O aumento do imposto de importação de açúcar na Índia, a demanda ligada a festivais religiosos e um atraso esperado na moagem de cana em um importante Estado na produção ajudaram a empurrar os preços internos, levando a um prêmio de 70 dólares por tonelada sobre os preços internacionais, tornando mais lucrativo vender no mercado interno. Há um ano, o prêmio era de apenas 20 dólares por tonelada.

Exportações menores da Índia ajudariam a dar suporte no curto prazo para os preços globais de açúcar que atingiram uma baixa de sete meses na segunda-feira e permitiriam que tradicionais exportadores, como o Brasil e a Tailândia, tivessem oportunidade de se beneficiar mais do mercado.


Na semana passada, a Índia elevou a tarifa de importação sobre o adoçante a 25 por cento, contra 15 por cento anteriormente, para ajudar as usinas, que estão lutando com armazéns repletos devido a grandes colheitas dos últimos anos.

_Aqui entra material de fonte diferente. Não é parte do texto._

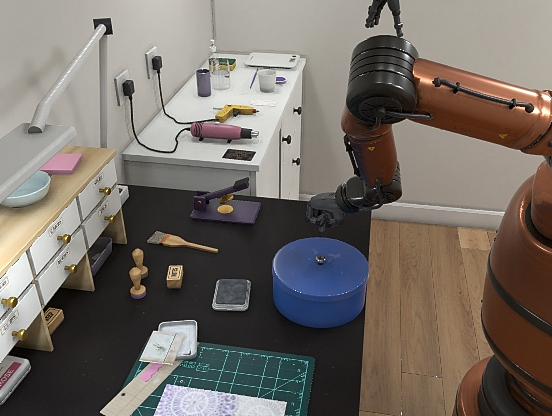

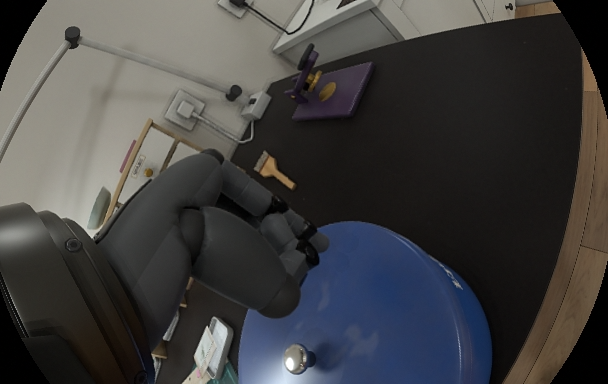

"O aumento da tarifa de importação isolou o mercado indiano de tendências globais de preços. Preços locais não cairão devido ao excedente global", disse Ashok Jain, presidente da Bombay Sugar Merchants Association.

A Índia celebra as festas religiosas de Dussehra e Diwali nos próximos dois meses, período em que a demanda e os preços do açúcar sobem.

Desde o início do ano comercial 2013/14 para o açúcar, em outubro do ano passado, as usinas indianas têm exportado de forma agressiva para reduzir o excedente de açúcar. A Índia geralmente produz açúcar branco, mas este ano também produziu açúcar bruto, especialmente para atender à demanda do crescimento da capacidade de refino na Ásia e na África.

As exportações tendem a crescer para 2,5 milhões de toneladas no ano atual que termina em 30 de setembro, em comparação com apenas 35 mil toneladas no ano anterior. Mas, em 2014/15 Índia deve enviar muito menos do que no ano atual, já que as usinas não estão interessadas na produção de açúcar bruto, disseram executivos do setor.